Algorithm to find representation of an element of field extension $\mathbb{Q}(q)$ in the form $\sum a_i q^i$ Let $\mathbb{Q}(q)$ be a field extension of $\mathbb{Q}$, where $q$ is a real root of some monic irreducible polynomial $p(x) \in \mathbb{Z}[x]$ of degree $d=3$. 
Given $x \in \mathbb{R}$, (or $\mathbb{Q}(q)$), is there an algorithm to find some good approximation (or expression) of $x$ in the form $x=aq^2+bq+c$, $a,b,c \in \mathbb{Q}$? 
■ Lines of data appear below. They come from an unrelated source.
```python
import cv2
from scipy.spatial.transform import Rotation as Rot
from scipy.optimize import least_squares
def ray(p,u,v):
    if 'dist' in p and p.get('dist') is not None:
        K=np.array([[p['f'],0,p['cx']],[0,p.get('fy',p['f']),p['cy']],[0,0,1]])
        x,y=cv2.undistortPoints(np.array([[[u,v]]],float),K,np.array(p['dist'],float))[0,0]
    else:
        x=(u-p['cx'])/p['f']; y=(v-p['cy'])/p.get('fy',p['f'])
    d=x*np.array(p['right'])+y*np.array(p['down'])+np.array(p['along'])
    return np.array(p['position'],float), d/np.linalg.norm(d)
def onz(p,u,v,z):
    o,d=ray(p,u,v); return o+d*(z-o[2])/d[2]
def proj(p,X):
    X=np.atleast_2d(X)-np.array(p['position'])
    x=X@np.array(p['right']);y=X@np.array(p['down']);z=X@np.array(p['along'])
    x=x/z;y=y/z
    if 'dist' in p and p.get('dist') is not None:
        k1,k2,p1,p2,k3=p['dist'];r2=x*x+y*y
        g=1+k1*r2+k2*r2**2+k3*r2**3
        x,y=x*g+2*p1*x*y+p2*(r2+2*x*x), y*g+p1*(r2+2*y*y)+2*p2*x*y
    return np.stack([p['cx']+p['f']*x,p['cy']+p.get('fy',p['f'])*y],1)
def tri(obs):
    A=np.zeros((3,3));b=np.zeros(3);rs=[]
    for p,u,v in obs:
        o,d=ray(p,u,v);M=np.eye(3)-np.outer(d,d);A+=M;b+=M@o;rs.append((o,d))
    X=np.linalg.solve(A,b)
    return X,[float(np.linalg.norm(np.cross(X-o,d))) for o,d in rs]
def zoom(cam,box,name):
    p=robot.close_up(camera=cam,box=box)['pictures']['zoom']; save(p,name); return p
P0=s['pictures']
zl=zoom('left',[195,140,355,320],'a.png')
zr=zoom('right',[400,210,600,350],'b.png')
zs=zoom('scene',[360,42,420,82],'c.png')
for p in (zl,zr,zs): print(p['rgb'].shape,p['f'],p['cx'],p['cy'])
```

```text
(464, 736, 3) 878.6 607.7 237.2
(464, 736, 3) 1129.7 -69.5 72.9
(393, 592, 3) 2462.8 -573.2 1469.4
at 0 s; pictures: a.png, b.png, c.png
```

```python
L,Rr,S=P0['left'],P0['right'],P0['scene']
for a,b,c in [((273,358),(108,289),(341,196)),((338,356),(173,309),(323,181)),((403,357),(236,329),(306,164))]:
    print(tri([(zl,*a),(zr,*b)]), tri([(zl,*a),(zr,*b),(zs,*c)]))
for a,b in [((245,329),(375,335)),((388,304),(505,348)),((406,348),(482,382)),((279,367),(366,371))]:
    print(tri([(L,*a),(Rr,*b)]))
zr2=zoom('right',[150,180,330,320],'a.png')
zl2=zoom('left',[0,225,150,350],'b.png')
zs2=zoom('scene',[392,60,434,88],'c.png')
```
I know that I can use continued fractions for field extensions that are generated by second degree polynomials. There, convergents give me "good" approximations of $x$ (the "good aproximation" above is meant in this sense). Is there similar notion for higher values of $d$? Do you know of any books concerning this topic?
 A: You could use the LLL algorithm to find a small vector in a lattice, consider the following $5 \times 4 $ matrix for some relatively large $T$:
$$M=\begin{pmatrix} 1&0&0&0 \\ 0&1&0&0 \\ 0&0&1&0\\0&0&0&1\\xT&qT&q^2T&T \end{pmatrix} $$
The columns represents the basis of a lattice in $\mathbb R^5$. You can apply the LLL algorithm (or another lattice reduction algorithm) to get a LLL-reduced basis. Let $N$ be the unimodular transformation carrying $M$ to the LLL-reduced basis then the columns of this matrix give small linear combinations of $x,1,q$ and $q^2$. 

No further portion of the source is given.